> Has this ever happened to anyone here who has submitted something for publication?

Has this ever happened to anyone here who has submitted something for publication?

Posted at: 2015-03-12 
I was co-author on a paper that was a lot more controversial than anything to do with acceptance or rejection of global warming. We tried to publish in Nature, but the editors kept coming up with phony reasons to reject it The first was "It will only be of interest to specialists." Then we pointed out that this was fundamental science that would be of interest to chemists, physicists, biologists, etc., so they backed off of that objection, and came up with "There is no experimental evidence to support this." We then pointed out that there was experimental evidence supporting it in another paper that my co-author had published.
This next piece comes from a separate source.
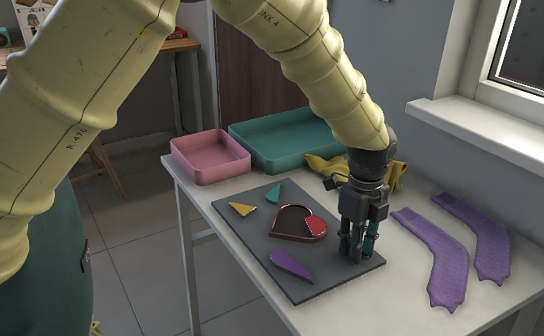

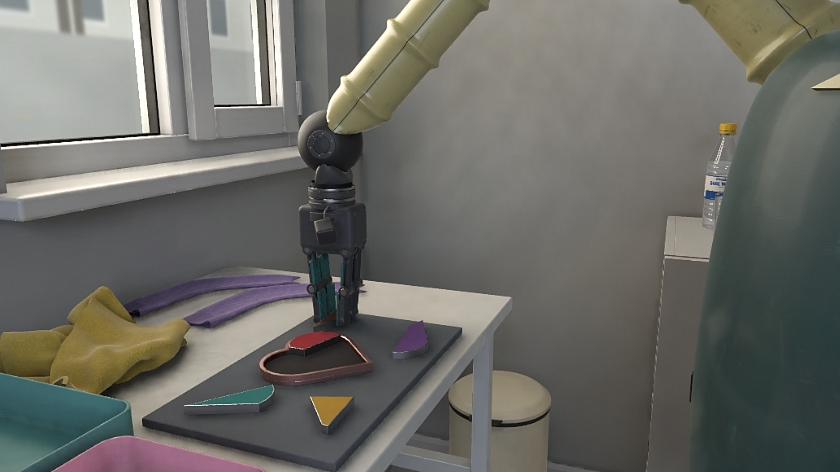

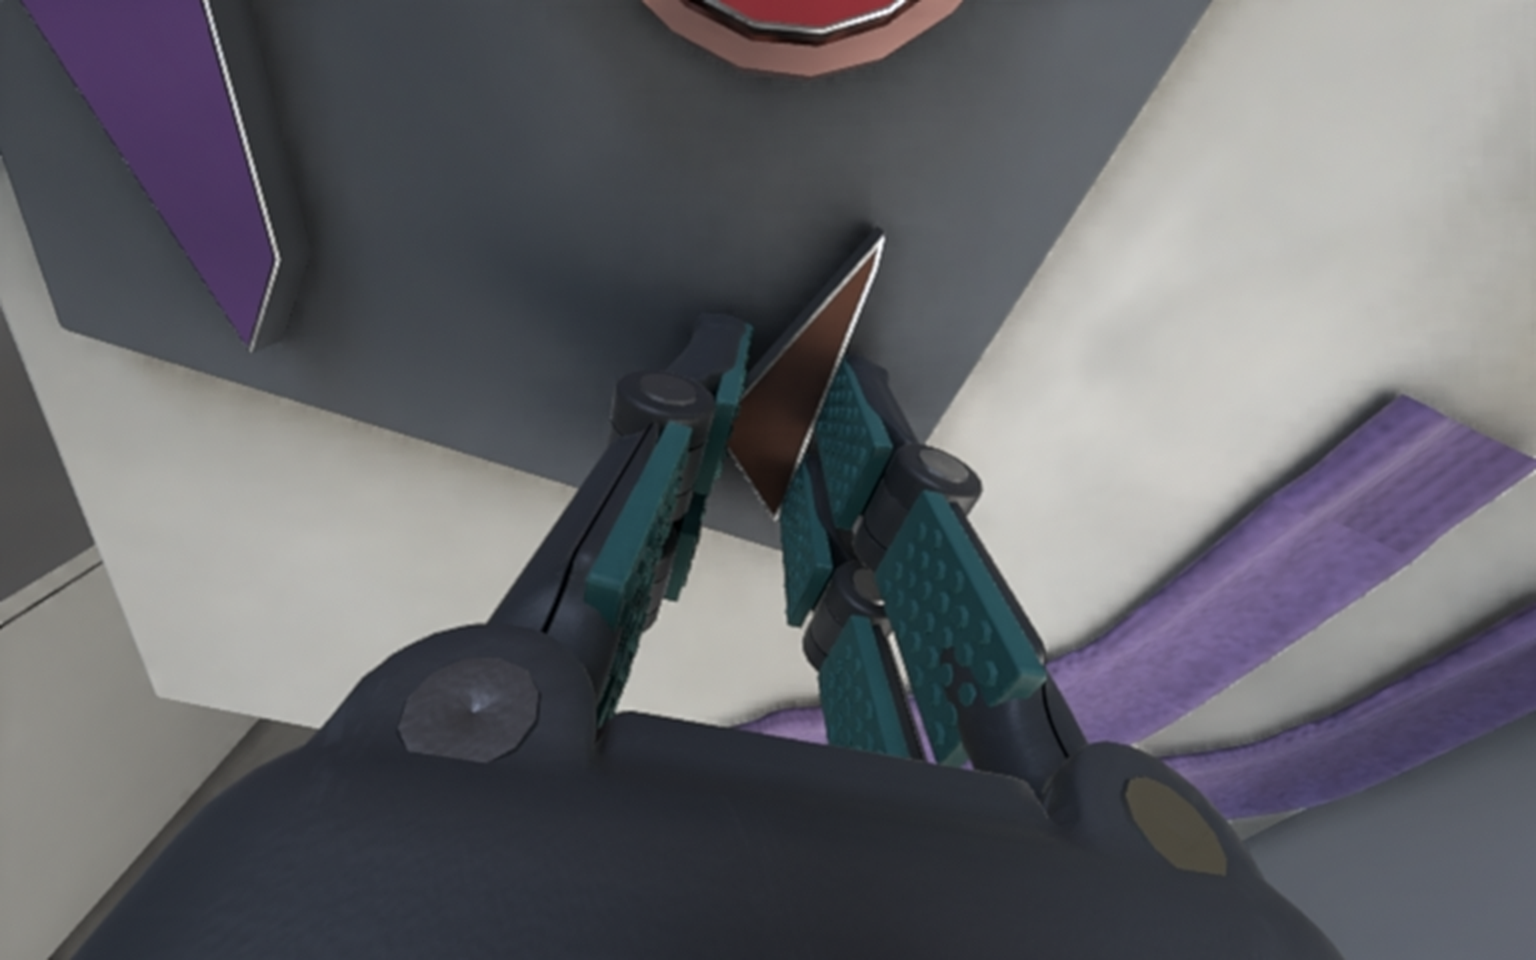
Then they said "Oh, Nature only publishes NEW work, and since there is already a paper with experimental evidence we won't publish it." We then pointed out that this was completely new theoretical work, independent of the other paper. Then finally they said something like "We don't believe this and we will never publish it."

At least they were finally honest in their objection, although intellectually dishonest when it came to science. I lost all respect for Nature as a journal during that experience.

We then submitted to the journal "Physics of Plasmas" and the paper was published there.

EDIT: I'd like to add a few more points. Many people are under the impression that the reviewers are random and anonymous. This is not necessarily the case. Many journals ask you to suggest reviewers, because if the paper is sent out to someone completely outside the field, then they may not have the expertise to review it. For one of the papers I published this year, I did NOT suggest one person as a reviewer, because I knew he had problems with my method. Nevertheless, as soon as I got back the reviews I knew the editor has chosen him--even though all the reviews were anonymous. After a couple of revisions, I had satisfied his objections and he recommended publication. After the first round of reviews he also voluntarily showed his name, so that I would know who he was.

The other thing that I wanted to add was that rejection is a fact of life in scientific publication. For many journals, MOST of the submissions are rejected--some conditionally and some unconditionally. The best thing an author can do is to try to understand the objections, revise the paper and submit it to another journal.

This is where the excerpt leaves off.